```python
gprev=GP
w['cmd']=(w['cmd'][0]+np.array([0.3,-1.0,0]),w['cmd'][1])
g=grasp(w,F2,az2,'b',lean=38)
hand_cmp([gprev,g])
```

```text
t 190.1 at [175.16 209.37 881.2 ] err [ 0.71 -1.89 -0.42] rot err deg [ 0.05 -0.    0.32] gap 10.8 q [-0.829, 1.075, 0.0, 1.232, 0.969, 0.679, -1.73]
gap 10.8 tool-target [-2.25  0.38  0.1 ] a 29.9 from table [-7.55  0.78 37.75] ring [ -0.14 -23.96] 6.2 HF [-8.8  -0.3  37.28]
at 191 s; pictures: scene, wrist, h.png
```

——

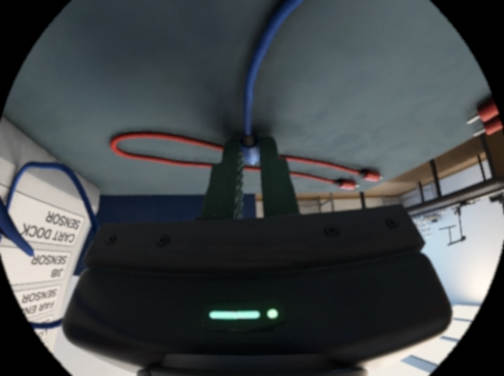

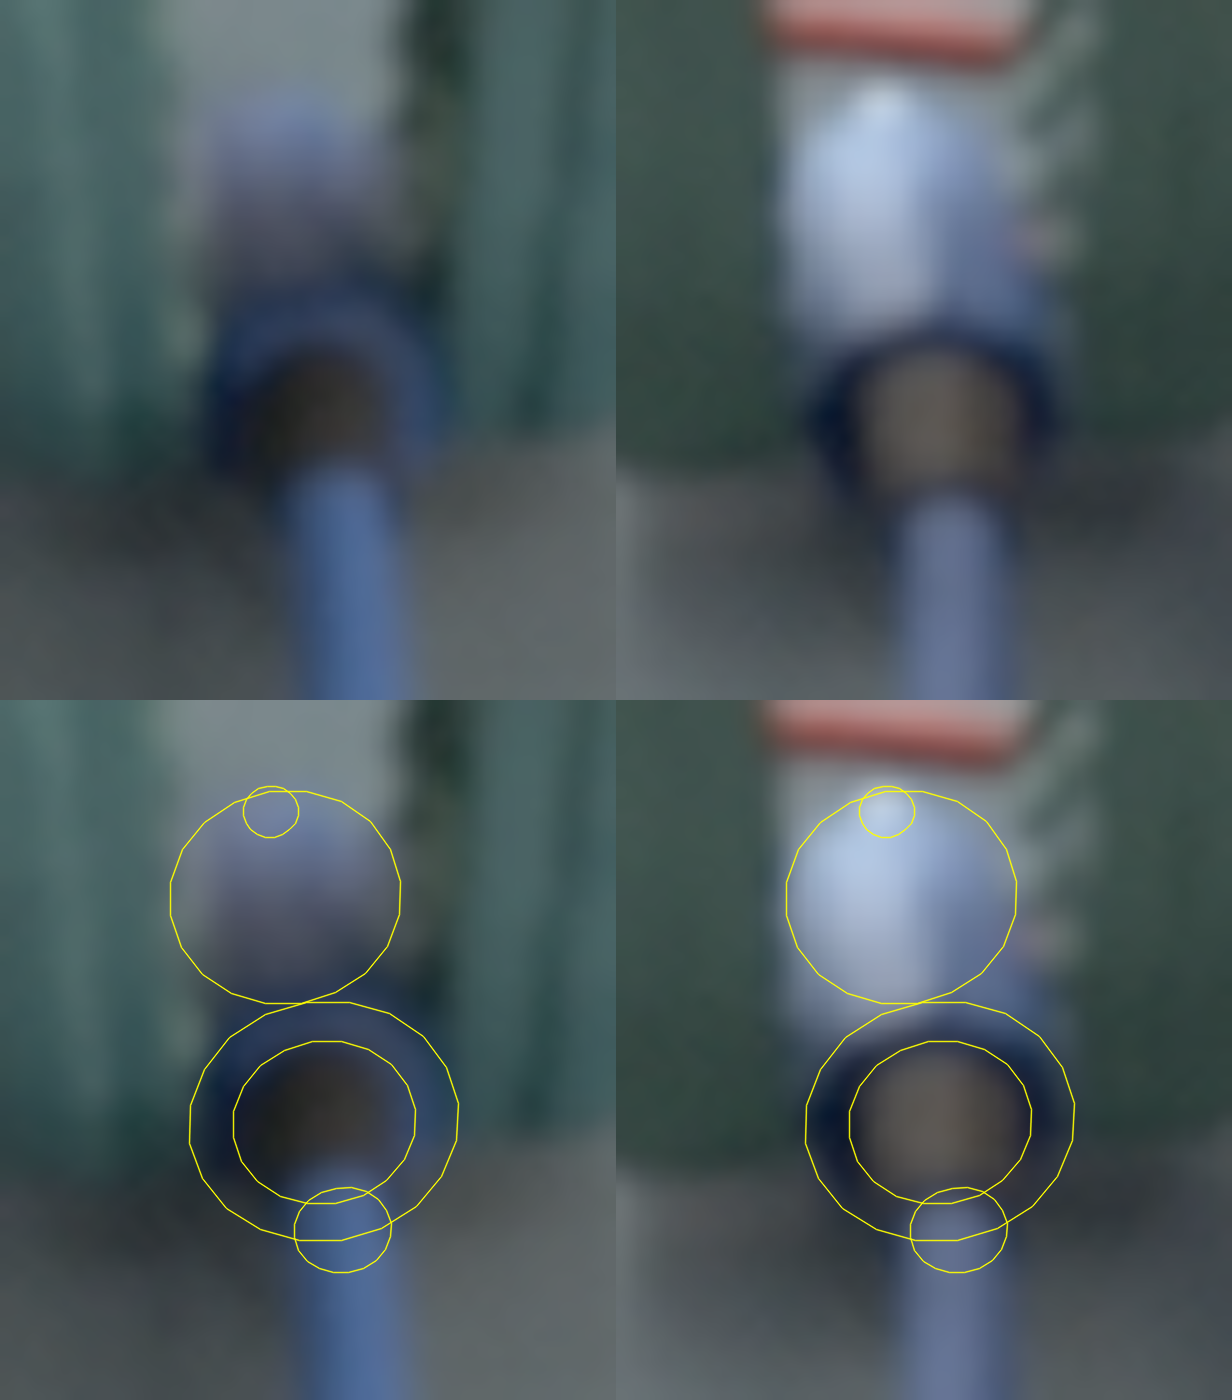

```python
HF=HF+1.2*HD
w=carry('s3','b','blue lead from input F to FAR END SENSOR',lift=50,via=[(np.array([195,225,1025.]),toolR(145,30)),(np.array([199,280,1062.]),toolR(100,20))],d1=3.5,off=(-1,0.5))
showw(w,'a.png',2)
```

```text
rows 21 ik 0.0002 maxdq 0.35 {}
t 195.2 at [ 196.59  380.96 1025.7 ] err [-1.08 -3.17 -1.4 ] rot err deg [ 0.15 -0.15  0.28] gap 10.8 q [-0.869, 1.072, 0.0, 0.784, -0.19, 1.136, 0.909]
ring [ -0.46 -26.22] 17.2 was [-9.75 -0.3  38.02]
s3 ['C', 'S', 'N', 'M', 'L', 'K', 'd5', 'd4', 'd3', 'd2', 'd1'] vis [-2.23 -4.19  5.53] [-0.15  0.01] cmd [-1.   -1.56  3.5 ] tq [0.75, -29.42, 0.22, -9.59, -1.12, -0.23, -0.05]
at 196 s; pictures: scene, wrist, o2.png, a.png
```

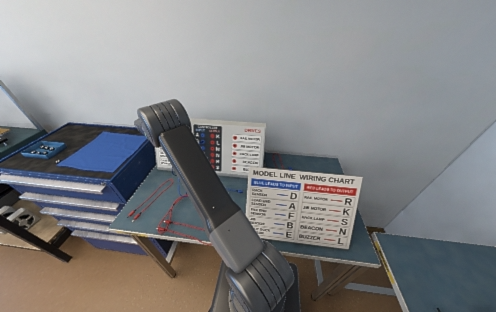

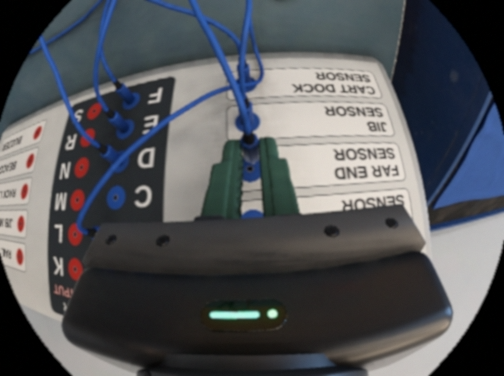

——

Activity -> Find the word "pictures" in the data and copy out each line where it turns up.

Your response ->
at 191 s; pictures: scene, wrist, h.png
at 196 s; pictures: scene, wrist, o2.png, a.png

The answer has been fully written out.